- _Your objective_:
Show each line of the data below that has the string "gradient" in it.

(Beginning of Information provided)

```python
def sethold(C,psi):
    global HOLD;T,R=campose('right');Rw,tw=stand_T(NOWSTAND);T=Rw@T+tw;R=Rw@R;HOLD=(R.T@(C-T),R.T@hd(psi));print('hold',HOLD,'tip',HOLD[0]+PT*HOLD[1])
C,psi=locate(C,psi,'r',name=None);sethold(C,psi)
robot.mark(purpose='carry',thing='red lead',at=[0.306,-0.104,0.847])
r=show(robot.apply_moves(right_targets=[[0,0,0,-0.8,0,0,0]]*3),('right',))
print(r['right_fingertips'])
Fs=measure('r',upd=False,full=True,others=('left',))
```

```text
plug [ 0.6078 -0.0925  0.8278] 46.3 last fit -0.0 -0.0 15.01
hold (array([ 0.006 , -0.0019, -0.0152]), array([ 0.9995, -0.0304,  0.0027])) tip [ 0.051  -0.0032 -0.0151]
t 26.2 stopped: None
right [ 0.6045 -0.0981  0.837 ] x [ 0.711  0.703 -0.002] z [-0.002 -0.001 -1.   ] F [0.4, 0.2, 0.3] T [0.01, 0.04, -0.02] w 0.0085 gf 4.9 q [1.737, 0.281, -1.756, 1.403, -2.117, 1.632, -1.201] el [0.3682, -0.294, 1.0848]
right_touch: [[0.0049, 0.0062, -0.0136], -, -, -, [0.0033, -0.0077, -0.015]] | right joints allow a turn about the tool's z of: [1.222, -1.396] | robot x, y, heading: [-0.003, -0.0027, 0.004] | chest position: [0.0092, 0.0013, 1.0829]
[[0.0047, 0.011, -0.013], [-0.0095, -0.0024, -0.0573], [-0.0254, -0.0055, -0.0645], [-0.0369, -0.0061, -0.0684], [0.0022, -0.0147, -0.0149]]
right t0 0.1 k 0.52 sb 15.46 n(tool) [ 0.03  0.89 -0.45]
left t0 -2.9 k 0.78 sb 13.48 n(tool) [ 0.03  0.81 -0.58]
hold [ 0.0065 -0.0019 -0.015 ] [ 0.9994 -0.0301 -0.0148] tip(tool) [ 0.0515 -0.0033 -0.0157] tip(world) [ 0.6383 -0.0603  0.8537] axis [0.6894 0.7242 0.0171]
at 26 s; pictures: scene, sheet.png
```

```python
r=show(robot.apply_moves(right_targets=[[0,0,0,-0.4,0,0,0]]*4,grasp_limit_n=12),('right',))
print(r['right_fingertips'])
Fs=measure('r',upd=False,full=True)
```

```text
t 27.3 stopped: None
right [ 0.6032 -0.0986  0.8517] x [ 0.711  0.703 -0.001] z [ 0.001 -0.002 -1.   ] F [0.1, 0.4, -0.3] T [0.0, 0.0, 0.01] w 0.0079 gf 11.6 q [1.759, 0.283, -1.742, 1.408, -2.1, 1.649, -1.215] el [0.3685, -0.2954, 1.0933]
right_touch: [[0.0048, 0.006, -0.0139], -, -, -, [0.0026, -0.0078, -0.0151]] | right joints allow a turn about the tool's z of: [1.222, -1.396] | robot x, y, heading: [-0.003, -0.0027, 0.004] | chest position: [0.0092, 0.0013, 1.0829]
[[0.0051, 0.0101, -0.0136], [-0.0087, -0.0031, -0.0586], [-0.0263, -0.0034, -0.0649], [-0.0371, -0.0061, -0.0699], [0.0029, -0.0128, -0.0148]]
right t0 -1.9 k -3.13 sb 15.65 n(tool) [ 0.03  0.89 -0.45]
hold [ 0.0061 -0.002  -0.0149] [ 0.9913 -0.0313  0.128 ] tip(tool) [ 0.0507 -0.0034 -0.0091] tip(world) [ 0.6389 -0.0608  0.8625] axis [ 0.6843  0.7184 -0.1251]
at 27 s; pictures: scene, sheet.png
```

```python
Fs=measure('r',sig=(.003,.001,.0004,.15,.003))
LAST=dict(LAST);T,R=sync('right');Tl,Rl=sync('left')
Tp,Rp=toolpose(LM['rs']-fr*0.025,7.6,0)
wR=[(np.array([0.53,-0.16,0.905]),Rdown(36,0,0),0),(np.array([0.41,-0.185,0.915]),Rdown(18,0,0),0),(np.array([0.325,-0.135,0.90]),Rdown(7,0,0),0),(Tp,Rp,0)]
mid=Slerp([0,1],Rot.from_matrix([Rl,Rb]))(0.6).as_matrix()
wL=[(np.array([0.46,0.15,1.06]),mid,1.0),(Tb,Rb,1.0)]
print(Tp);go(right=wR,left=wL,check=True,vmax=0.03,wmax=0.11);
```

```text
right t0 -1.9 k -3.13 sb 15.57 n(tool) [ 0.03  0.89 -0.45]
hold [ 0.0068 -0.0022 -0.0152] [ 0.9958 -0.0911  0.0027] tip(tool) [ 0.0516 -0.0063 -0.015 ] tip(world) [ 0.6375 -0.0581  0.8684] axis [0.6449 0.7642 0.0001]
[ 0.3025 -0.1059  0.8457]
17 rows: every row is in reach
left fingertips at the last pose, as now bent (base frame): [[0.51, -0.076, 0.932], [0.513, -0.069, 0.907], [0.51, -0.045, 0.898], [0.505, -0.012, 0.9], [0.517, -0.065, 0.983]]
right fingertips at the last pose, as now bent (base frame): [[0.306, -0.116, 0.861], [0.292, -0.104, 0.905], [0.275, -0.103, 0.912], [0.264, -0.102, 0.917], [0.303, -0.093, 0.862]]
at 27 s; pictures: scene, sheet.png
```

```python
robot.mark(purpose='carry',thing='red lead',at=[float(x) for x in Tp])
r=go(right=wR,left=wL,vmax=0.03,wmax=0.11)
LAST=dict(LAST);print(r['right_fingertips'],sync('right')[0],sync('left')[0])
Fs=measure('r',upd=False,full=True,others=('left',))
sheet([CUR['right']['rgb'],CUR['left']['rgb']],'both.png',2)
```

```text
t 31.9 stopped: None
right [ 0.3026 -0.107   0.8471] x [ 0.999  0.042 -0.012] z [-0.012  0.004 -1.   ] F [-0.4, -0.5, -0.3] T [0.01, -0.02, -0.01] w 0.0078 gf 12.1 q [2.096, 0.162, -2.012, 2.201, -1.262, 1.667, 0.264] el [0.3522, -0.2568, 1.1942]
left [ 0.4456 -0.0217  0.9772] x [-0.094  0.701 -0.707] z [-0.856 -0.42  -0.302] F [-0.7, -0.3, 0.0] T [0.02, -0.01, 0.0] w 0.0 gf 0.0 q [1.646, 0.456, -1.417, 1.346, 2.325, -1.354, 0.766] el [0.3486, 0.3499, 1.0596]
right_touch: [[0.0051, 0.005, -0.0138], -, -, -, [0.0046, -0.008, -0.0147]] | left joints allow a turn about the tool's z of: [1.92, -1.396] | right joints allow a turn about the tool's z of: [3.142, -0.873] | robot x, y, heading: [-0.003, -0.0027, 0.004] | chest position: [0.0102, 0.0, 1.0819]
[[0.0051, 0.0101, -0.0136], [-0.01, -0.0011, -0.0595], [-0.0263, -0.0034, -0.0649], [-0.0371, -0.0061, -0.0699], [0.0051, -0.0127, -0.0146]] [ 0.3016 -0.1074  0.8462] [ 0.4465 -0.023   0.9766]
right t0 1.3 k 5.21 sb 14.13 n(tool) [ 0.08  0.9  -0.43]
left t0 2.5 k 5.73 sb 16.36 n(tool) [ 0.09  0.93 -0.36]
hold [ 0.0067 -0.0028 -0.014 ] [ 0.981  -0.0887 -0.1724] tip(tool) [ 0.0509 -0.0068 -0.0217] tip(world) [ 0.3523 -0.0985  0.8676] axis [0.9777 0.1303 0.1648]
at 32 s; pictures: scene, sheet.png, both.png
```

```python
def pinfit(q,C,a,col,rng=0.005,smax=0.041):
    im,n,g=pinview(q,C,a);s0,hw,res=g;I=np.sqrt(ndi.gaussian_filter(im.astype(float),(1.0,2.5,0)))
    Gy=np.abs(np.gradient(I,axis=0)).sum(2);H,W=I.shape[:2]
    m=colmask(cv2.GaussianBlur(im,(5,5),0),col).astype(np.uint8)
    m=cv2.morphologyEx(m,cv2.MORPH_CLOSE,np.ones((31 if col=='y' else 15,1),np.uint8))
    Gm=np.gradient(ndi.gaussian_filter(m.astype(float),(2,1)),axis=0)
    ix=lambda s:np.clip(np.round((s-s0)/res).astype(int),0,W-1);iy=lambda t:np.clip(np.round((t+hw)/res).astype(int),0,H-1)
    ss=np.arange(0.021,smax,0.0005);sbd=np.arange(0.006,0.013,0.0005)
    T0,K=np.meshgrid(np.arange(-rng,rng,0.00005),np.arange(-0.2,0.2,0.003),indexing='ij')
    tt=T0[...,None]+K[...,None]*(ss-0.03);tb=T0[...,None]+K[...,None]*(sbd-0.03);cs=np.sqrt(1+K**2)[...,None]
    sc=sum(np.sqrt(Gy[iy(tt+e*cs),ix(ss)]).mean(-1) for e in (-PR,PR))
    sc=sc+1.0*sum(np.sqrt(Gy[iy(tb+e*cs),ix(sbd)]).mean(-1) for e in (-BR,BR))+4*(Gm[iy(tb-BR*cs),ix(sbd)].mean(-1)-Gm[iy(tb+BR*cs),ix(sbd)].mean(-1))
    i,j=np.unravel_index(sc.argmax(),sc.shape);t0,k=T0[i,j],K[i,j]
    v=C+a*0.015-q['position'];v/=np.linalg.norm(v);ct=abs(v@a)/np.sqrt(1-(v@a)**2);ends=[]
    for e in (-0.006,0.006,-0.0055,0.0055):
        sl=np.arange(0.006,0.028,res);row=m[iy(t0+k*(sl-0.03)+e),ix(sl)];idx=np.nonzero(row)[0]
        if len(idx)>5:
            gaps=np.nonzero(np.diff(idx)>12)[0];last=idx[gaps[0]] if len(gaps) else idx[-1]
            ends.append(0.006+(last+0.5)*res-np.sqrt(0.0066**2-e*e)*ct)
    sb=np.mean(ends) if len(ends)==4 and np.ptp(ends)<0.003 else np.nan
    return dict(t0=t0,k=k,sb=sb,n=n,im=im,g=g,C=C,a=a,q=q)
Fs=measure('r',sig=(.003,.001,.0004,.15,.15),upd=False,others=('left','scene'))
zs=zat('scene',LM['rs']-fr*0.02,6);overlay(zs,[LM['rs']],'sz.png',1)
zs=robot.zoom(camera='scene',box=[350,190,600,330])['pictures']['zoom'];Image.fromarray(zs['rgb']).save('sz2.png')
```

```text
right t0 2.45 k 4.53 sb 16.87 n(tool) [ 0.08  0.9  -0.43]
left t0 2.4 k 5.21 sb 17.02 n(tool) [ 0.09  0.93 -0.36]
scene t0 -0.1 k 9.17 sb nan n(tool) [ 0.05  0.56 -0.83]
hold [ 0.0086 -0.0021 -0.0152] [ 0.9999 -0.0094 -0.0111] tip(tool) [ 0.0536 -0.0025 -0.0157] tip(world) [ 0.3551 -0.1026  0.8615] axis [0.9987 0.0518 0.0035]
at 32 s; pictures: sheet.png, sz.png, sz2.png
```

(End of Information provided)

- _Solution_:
    Gy=np.abs(np.gradient(I,axis=0)).sum(2);H,W=I.shape[:2]
    Gm=np.gradient(ndi.gaussian_filter(m.astype(float),(2,1)),axis=0)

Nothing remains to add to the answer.